En 2015, Mobilis est le troisième en chiffre d’affaire et le deuxième en nombre d’abonnés par rapport aux autres opérateurs mobiles. Une classement amélioré dès les six premiers mois de l’année 2016 puisque Mobilis, à fin juin 2016, se classe premier en matière de chiffre d’affaires et premier en termes de nombre d’abonnés avec une croissance à 2 chiffres de l’ordre de 20%.
L’objectif maintenant est de se maintenir à cette position tout en améliorant la qualité de service du réseau ainsi que celle de sa relation avec le client.
« A terme, nous devons  faire de Mobilis un modèle d’entreprise publique centré sur la performance et l’excellence », conclut Mohamed Habib.
L. B.

Mobilis premier du marché en termes de chiffre d’affaires et du nombre total d’abonnés.

Mobilis a abordé l’année 2016 avec une forte croissance à deux chiffres de ces indicateurs économiques et financiers.
En effet, le premier semestre 2016 a connu une augmentation de 20% de son chiffre d’affaire par rapport au premier semestre 2015, s’établissant à 57,2 milliards de dinars soit 519 millions de dollars avec un nombre d’abonnés global de 16,5 millions dépassant pour la première fois depuis sa création en 2004 les autres opérateurs mobiles.
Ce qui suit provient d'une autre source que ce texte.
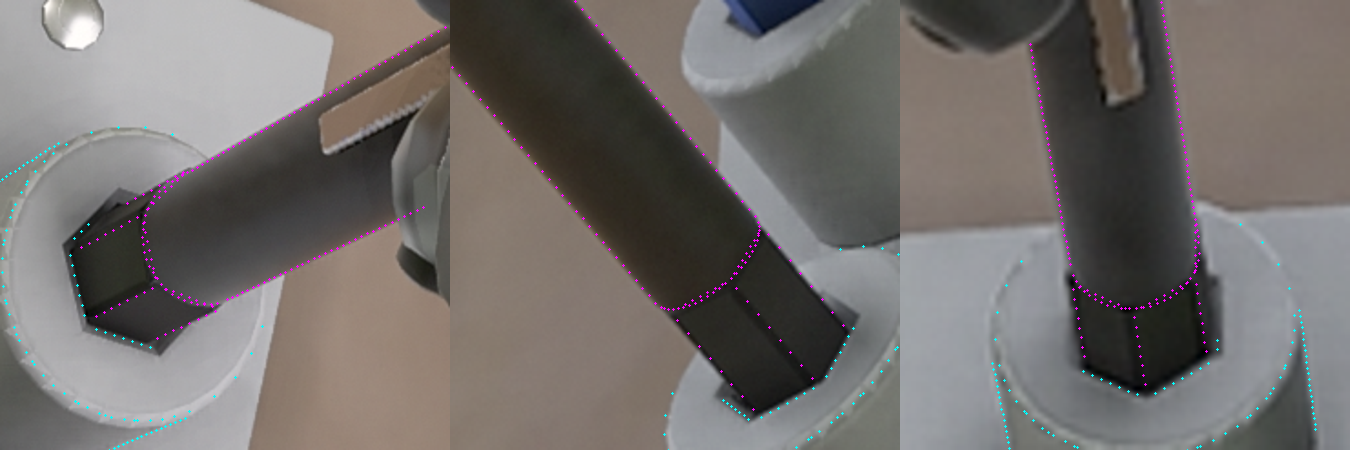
Le résultat brut d’exploitation avant amortissements et impôts(EBITDA) a connu une croissance de 30% s’établissant à 21,3 milliards de dinars.
Pour le deuxième trimestre 2016, le chiffre d’affaire de Mobilis s’est établi à 30,4 milliards de dinars, soit 275,6 millions de dollars (1 USDA=110,2051 DA au 30 juin 2016). Ce résultat place incontestablement Mobilis à la tête des trois opérateurs mobiles du marché avec 9% de plus que le deuxième classé.
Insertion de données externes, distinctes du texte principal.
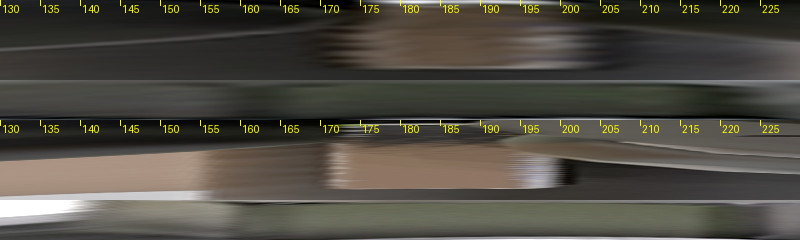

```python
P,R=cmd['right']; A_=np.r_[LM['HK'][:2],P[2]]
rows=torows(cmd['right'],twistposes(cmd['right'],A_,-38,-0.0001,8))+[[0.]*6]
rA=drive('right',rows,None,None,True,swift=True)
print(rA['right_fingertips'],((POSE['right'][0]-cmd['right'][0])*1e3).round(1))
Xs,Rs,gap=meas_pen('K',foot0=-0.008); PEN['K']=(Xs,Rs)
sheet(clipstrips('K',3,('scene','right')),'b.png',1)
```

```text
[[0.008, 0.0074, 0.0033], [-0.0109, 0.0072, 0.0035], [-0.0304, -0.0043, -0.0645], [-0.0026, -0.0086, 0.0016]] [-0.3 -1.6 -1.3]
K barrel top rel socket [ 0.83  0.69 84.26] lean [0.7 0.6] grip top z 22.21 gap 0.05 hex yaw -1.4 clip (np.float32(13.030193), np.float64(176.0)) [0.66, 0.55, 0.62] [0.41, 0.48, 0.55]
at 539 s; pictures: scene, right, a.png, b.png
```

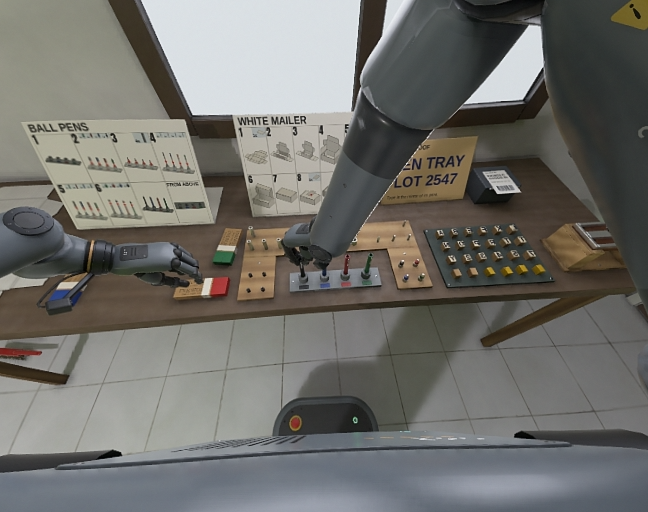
Ces forts taux de croissance à deux chiffres que seul Mobilis réalise, sont la résultante de plusieurs paramètres, à savoir :
la généralisation dès janvier 2016 des offres 3G sur les 48 wilayas du pays, faisant en sorte que 58% des abonnés Mobilis sont désormais en 3G ;
le maintien de la tarification à la seconde contrairement aux 2 autres opérateurs mobiles ;
le lancement de l’offre WIN post-payée, qui a multiplié par 5 le nombre d’abonnés post-payés par rapport à 2015 ;
la mise en place de la stratégie de commercialisation de terminaux « Made in Bladi » associée à des offres Mobilis en adéquation avec la politique des pouvoirs publics pour encourager la production nationale. Ces packs de téléphones de fabrication locale ont atteint des ventes de 5.000 unités/jour.
Mobilis en tant qu’opérateur historique s’est fixé le cap vers l’amélioration de son large réseau de télécommunications à travers le territoire national, l’amélioration de l’accueil de ses clients à travers ses agences et la réorganisation de ses structures pour une meilleure efficacité et motivation de ses employés.
Enfin Mobilis avec un mois d’avance a réceptionné les 42 sites 2G/3G éloignés du pays dans le cadre du service universel et est fin prêt pour le lancement de la 4G, une fois notifié, par les services de l’autorité de régulation de la poste et des télécommunications (ARPT).